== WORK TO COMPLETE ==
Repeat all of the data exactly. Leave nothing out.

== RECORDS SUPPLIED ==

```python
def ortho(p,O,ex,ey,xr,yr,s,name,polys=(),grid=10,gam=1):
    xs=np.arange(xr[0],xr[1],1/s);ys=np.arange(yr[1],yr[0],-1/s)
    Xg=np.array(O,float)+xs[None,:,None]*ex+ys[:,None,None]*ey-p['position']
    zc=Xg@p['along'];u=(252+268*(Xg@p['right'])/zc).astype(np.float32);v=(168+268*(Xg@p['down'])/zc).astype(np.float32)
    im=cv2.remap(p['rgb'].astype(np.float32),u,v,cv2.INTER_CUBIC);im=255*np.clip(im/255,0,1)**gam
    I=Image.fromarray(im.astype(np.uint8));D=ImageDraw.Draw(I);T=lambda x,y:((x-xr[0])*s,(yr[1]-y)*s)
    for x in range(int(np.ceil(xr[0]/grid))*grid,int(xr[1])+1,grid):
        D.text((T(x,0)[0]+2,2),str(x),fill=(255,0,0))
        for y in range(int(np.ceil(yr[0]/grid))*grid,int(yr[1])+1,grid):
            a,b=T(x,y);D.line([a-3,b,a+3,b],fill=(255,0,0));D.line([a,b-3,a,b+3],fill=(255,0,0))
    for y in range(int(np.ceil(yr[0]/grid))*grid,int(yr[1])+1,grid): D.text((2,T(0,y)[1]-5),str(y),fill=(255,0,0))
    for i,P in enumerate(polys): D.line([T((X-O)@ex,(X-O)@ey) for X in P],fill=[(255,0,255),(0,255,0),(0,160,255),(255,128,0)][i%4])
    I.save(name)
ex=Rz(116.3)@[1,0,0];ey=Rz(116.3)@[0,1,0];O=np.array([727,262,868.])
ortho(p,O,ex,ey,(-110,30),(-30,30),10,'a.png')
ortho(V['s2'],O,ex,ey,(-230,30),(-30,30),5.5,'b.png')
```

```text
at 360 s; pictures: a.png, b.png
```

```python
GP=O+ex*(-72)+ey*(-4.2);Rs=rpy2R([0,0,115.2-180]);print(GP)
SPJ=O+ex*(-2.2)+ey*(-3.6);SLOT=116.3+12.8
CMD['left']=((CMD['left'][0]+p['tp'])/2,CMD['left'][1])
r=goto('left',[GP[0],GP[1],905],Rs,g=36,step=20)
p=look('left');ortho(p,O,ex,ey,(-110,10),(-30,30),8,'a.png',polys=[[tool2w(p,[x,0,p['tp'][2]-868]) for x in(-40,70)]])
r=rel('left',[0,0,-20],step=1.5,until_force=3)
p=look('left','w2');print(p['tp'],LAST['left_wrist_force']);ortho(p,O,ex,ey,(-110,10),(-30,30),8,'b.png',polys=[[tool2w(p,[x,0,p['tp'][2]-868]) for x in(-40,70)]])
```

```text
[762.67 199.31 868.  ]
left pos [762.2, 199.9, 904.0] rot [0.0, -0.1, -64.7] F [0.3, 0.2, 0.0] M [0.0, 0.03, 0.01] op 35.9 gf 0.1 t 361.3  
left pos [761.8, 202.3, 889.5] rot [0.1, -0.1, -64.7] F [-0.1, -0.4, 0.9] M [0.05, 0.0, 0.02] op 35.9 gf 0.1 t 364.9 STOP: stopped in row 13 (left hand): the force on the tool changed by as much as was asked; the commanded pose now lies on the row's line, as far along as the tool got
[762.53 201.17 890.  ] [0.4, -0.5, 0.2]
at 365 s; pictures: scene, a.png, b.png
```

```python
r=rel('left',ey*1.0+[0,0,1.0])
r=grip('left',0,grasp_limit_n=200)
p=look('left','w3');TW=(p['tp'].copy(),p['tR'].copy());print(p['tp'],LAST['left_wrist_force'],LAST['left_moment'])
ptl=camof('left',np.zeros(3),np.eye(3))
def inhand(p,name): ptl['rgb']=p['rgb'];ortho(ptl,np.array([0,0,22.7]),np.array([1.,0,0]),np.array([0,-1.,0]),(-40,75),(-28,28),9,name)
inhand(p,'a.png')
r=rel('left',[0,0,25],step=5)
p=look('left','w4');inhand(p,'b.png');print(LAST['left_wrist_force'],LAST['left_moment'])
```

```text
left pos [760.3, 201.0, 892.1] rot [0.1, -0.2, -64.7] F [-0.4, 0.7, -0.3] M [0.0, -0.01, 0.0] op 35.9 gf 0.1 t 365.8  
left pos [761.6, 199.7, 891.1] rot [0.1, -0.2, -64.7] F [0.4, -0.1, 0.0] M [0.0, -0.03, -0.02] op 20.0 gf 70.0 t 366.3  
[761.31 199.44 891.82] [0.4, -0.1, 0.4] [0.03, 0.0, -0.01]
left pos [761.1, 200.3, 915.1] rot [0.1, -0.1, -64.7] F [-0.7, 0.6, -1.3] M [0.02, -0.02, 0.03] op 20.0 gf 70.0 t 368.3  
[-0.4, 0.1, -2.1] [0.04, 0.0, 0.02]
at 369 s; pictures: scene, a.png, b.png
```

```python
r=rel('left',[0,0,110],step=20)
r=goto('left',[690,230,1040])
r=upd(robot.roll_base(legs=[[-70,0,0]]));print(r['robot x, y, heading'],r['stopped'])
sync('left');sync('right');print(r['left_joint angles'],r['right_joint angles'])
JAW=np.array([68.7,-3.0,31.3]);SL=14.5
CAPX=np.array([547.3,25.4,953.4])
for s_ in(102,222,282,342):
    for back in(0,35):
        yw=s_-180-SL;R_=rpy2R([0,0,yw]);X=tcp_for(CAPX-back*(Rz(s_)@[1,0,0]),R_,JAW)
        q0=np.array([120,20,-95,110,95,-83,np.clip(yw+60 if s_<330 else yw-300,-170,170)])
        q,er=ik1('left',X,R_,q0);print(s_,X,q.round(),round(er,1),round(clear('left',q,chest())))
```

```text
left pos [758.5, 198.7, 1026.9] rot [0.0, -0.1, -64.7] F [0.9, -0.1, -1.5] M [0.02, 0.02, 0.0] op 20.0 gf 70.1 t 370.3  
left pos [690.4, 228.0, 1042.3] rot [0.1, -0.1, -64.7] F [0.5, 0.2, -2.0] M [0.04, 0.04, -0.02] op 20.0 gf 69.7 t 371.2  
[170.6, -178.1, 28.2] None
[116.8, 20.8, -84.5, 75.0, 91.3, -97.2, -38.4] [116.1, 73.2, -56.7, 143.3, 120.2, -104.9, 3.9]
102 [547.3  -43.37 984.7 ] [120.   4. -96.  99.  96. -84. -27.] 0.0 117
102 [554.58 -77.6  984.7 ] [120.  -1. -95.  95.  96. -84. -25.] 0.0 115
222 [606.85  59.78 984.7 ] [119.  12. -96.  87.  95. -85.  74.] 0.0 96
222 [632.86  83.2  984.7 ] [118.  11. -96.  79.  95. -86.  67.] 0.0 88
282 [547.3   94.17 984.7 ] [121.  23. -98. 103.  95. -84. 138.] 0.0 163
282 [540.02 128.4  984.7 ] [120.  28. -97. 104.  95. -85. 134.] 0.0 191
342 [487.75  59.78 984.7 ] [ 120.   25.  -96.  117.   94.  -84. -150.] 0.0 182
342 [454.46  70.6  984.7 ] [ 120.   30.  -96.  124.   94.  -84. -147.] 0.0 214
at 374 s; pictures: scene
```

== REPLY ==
```python
def ortho(p,O,ex,ey,xr,yr,s,name,polys=(),grid=10,gam=1):
    xs=np.arange(xr[0],xr[1],1/s);ys=np.arange(yr[1],yr[0],-1/s)
    Xg=np.array(O,float)+xs[None,:,None]*ex+ys[:,None,None]*ey-p['position']
    zc=Xg@p['along'];u=(252+268*(Xg@p['right'])/zc).astype(np.float32);v=(168+268*(Xg@p['down'])/zc).astype(np.float32)
    im=cv2.remap(p['rgb'].astype(np.float32),u,v,cv2.INTER_CUBIC);im=255*np.clip(im/255,0,1)**gam
    I=Image.fromarray(im.astype(np.uint8));D=ImageDraw.Draw(I);T=lambda x,y:((x-xr[0])*s,(yr[1]-y)*s)
    for x in range(int(np.ceil(xr[0]/grid))*grid,int(xr[1])+1,grid):
        D.text((T(x,0)[0]+2,2),str(x),fill=(255,0,0))
        for y in range(int(np.ceil(yr[0]/grid))*grid,int(yr[1])+1,grid):
            a,b=T(x,y);D.line([a-3,b,a+3,b],fill=(255,0,0));D.line([a,b-3,a,b+3],fill=(255,0,0))
    for y in range(int(np.ceil(yr[0]/grid))*grid,int(yr[1])+1,grid): D.text((2,T(0,y)[1]-5),str(y),fill=(255,0,0))
    for i,P in enumerate(polys): D.line([T((X-O)@ex,(X-O)@ey) for X in P],fill=[(255,0,255),(0,255,0),(0,160,255),(255,128,0)][i%4])
    I.save(name)
ex=Rz(116.3)@[1,0,0];ey=Rz(116.3)@[0,1,0];O=np.array([727,262,868.])
ortho(p,O,ex,ey,(-110,30),(-30,30),10,'a.png')
ortho(V['s2'],O,ex,ey,(-230,30),(-30,30),5.5,'b.png')
```

```text
at 360 s; pictures: a.png, b.png
```

```python
GP=O+ex*(-72)+ey*(-4.2);Rs=rpy2R([0,0,115.2-180]);print(GP)
SPJ=O+ex*(-2.2)+ey*(-3.6);SLOT=116.3+12.8
CMD['left']=((CMD['left'][0]+p['tp'])/2,CMD['left'][1])
r=goto('left',[GP[0],GP[1],905],Rs,g=36,step=20)
p=look('left');ortho(p,O,ex,ey,(-110,10),(-30,30),8,'a.png',polys=[[tool2w(p,[x,0,p['tp'][2]-868]) for x in(-40,70)]])
r=rel('left',[0,0,-20],step=1.5,until_force=3)
p=look('left','w2');print(p['tp'],LAST['left_wrist_force']);ortho(p,O,ex,ey,(-110,10),(-30,30),8,'b.png',polys=[[tool2w(p,[x,0,p['tp'][2]-868]) for x in(-40,70)]])
```

```text
[762.67 199.31 868.  ]
left pos [762.2, 199.9, 904.0] rot [0.0, -0.1, -64.7] F [0.3, 0.2, 0.0] M [0.0, 0.03, 0.01] op 35.9 gf 0.1 t 361.3  
left pos [761.8, 202.3, 889.5] rot [0.1, -0.1, -64.7] F [-0.1, -0.4, 0.9] M [0.05, 0.0, 0.02] op 35.9 gf 0.1 t 364.9 STOP: stopped in row 13 (left hand): the force on the tool changed by as much as was asked; the commanded pose now lies on the row's line, as far along as the tool got
[762.53 201.17 890.  ] [0.4, -0.5, 0.2]
at 365 s; pictures: scene, a.png, b.png
```

```python
r=rel('left',ey*1.0+[0,0,1.0])
r=grip('left',0,grasp_limit_n=200)
p=look('left','w3');TW=(p['tp'].copy(),p['tR'].copy());print(p['tp'],LAST['left_wrist_force'],LAST['left_moment'])
ptl=camof('left',np.zeros(3),np.eye(3))
def inhand(p,name): ptl['rgb']=p['rgb'];ortho(ptl,np.array([0,0,22.7]),np.array([1.,0,0]),np.array([0,-1.,0]),(-40,75),(-28,28),9,name)
inhand(p,'a.png')
r=rel('left',[0,0,25],step=5)
p=look('left','w4');inhand(p,'b.png');print(LAST['left_wrist_force'],LAST['left_moment'])
```

```text
left pos [760.3, 201.0, 892.1] rot [0.1, -0.2, -64.7] F [-0.4, 0.7, -0.3] M [0.0, -0.01, 0.0] op 35.9 gf 0.1 t 365.8  
left pos [761.6, 199.7, 891.1] rot [0.1, -0.2, -64.7] F [0.4, -0.1, 0.0] M [0.0, -0.03, -0.02] op 20.0 gf 70.0 t 366.3  
[761.31 199.44 891.82] [0.4, -0.1, 0.4] [0.03, 0.0, -0.01]
left pos [761.1, 200.3, 915.1] rot [0.1, -0.1, -64.7] F [-0.7, 0.6, -1.3] M [0.02, -0.02, 0.03] op 20.0 gf 70.0 t 368.3  
[-0.4, 0.1, -2.1] [0.04, 0.0, 0.02]
at 369 s; pictures: scene, a.png, b.png
```

```python
r=rel('left',[0,0,110],step=20)
r=goto('left',[690,230,1040])
r=upd(robot.roll_base(legs=[[-70,0,0]]));print(r['robot x, y, heading'],r['stopped'])
sync('left');sync('right');print(r['left_joint angles'],r['right_joint angles'])
JAW=np.array([68.7,-3.0,31.3]);SL=14.5
CAPX=np.array([547.3,25.4,953.4])
for s_ in(102,222,282,342):
    for back in(0,35):
        yw=s_-180-SL;R_=rpy2R([0,0,yw]);X=tcp_for(CAPX-back*(Rz(s_)@[1,0,0]),R_,JAW)
        q0=np.array([120,20,-95,110,95,-83,np.clip(yw+60 if s_<330 else yw-300,-170,170)])
        q,er=ik1('left',X,R_,q0);print(s_,X,q.round(),round(er,1),round(clear('left',q,chest())))
```

```text
left pos [758.5, 198.7, 1026.9] rot [0.0, -0.1, -64.7] F [0.9, -0.1, -1.5] M [0.02, 0.02, 0.0] op 20.0 gf 70.1 t 370.3  
left pos [690.4, 228.0, 1042.3] rot [0.1, -0.1, -64.7] F [0.5, 0.2, -2.0] M [0.04, 0.04, -0.02] op 20.0 gf 69.7 t 371.2  
[170.6, -178.1, 28.2] None
[116.8, 20.8, -84.5, 75.0, 91.3, -97.2, -38.4] [116.1, 73.2, -56.7, 143.3, 120.2, -104.9, 3.9]
102 [547.3  -43.37 984.7 ] [120.   4. -96.  99.  96. -84. -27.] 0.0 117
102 [554.58 -77.6  984.7 ] [120.  -1. -95.  95.  96. -84. -25.] 0.0 115
222 [606.85  59.78 984.7 ] [119.  12. -96.  87.  95. -85.  74.] 0.0 96
222 [632.86  83.2  984.7 ] [118.  11. -96.  79.  95. -86.  67.] 0.0 88
282 [547.3   94.17 984.7 ] [121.  23. -98. 103.  95. -84. 138.] 0.0 163
282 [540.02 128.4  984.7 ] [120.  28. -97. 104.  95. -85. 134.] 0.0 191
342 [487.75  59.78 984.7 ] [ 120.   25.  -96.  117.   94.  -84. -150.] 0.0 182
342 [454.46  70.6  984.7 ] [ 120.   30.  -96.  124.   94.  -84. -147.] 0.0 214
at 374 s; pictures: scene
```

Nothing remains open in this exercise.